Rules come into it because rules dictate how the equipment should be shared. If the posted rule said “go UP the slide only” then the down-sliders would be the ones ruining the flow.
So the rules only really matter when the space is being shared. An empty playground is one thing. A paid indoor play space, with posted signs, is different – it’s ALWAYS crowded with people who paid for their kids to be there, so there will always be kids waiting at the top AND it’s a supervised, paid-for play space: it’s the difference between messing around in your own private pool and breaking rules at the public pool.
In my own pool I jumped in the shallow end, treated beach balls like rafts and so on. At the public pool you can’t do that. A backyard slide versus a paid play house is the same dichotomy. What you do on your own is your business. But when you are sharing a space with other people who also paid for the right to be there, everyone should be considerate of others and share the space and that includes following the rules, because otherwise the kids who do follow the rules get their fun ruined, and that’s not right.
And again, I marvel at the brazenness. If I tell Owl not to play there and some lid slides down anyway and beans him in the face, I can say: that’s your own fault. But f I tell my kid to sure, go ahead and play on the slide while kids wait, that’s fine, then I feel the paret has betrayed that child when some kid gets fed up and kicks him in the head.
And what do I do, As a parent, when my child spends ten minutes trapped t te top of a slide by an inconsiderate tot? Do I tell him he has to keep waiting so as to not hurt the one who is causing the problem? Or do I tell him that vigilante justice is fine and fair?
If some kid won’t get out of my kid’s way and my kid legally HAS right of way, do I move the kid myself or tell Owl to just kick the kid out of the way? Or do I tell him that he has to do what I do at intersections when some grown up up-slider has blasted though a red light… Honk and stay out of their way?

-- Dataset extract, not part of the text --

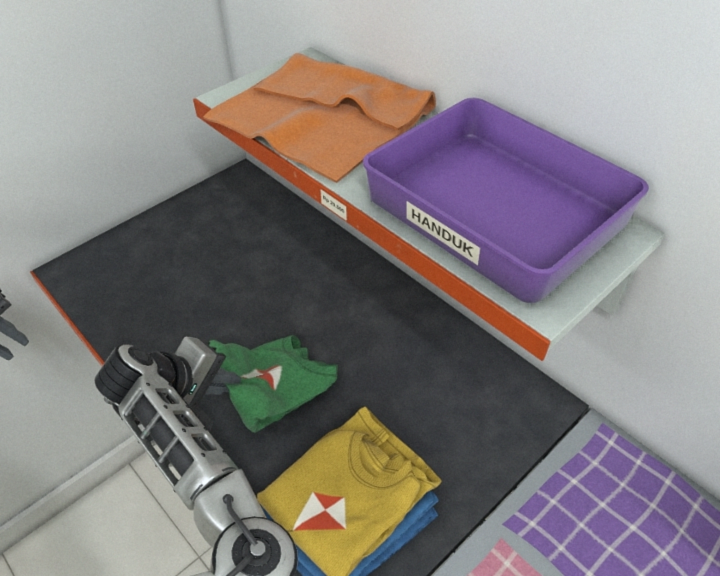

In that situation — my kid has been trapped at the top for ten minutes and can’t go down, and I’ve already asked the child/ren in the way to please move so other kids can slide, and/or remarked out loud that it would be nice if the kid had parents around to move him — I would THEN loudly say “Do I REALLY have to go get someone who works here to get the slide moving again??” And then I would do just that if still no help came from the offender’s parent.
Ridiculous!
I’m totally with you on enforcing the rules. My kid can explore going up slides in an empty playground, or on the slide in our backyard. If other kids are waiting to go down, he has to get off the slide and take turns.
I don’t like to interfere with other people’s parenting, but if parents aren’t stepping in and helping their children learn the rules, then I will step up and do it myself, much as others have said above.

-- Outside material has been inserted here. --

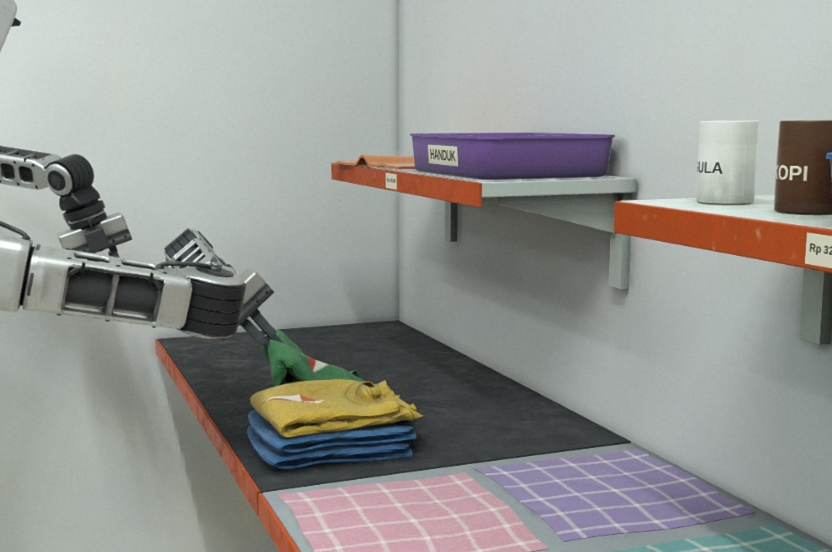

Really, I think doing anything different is a huge part of the problem with entitlement and selfishness we keep seeing more and more in young people today. Sorry. Letting your kid be a bully (basically, that’s what you’re doing if you let him impede the play of others and don’t make him move and take turns) is a jerk thing to do. Not acceptable.
Lol nicely done!!
And yes, it IS bullying in a way. It’s saying “I am more important than you and your needs don’t matter” and really, that’s the root of most of society’s problems right there, from rich conservative big wig who won’t share the wealth to people who abuse social systems for their own gain.
There are those people, growing up in front of us while our kids politely say “excuse me…” and wait for them to care.
As bad as it may be, I fully plan on allowing and encouraging my daughter to slide right into rude, obnoxious kids trying to climb the slide. After I loudly tell the other kids to go around and wait their turn.
I guess that makes me a not so great mom.
Eh. I think I am ok with that.
I can’t blame you. If parents want their kids to learn things by natural exploration and consequences rather than bothering to police their kid, let the sliding BEGIN!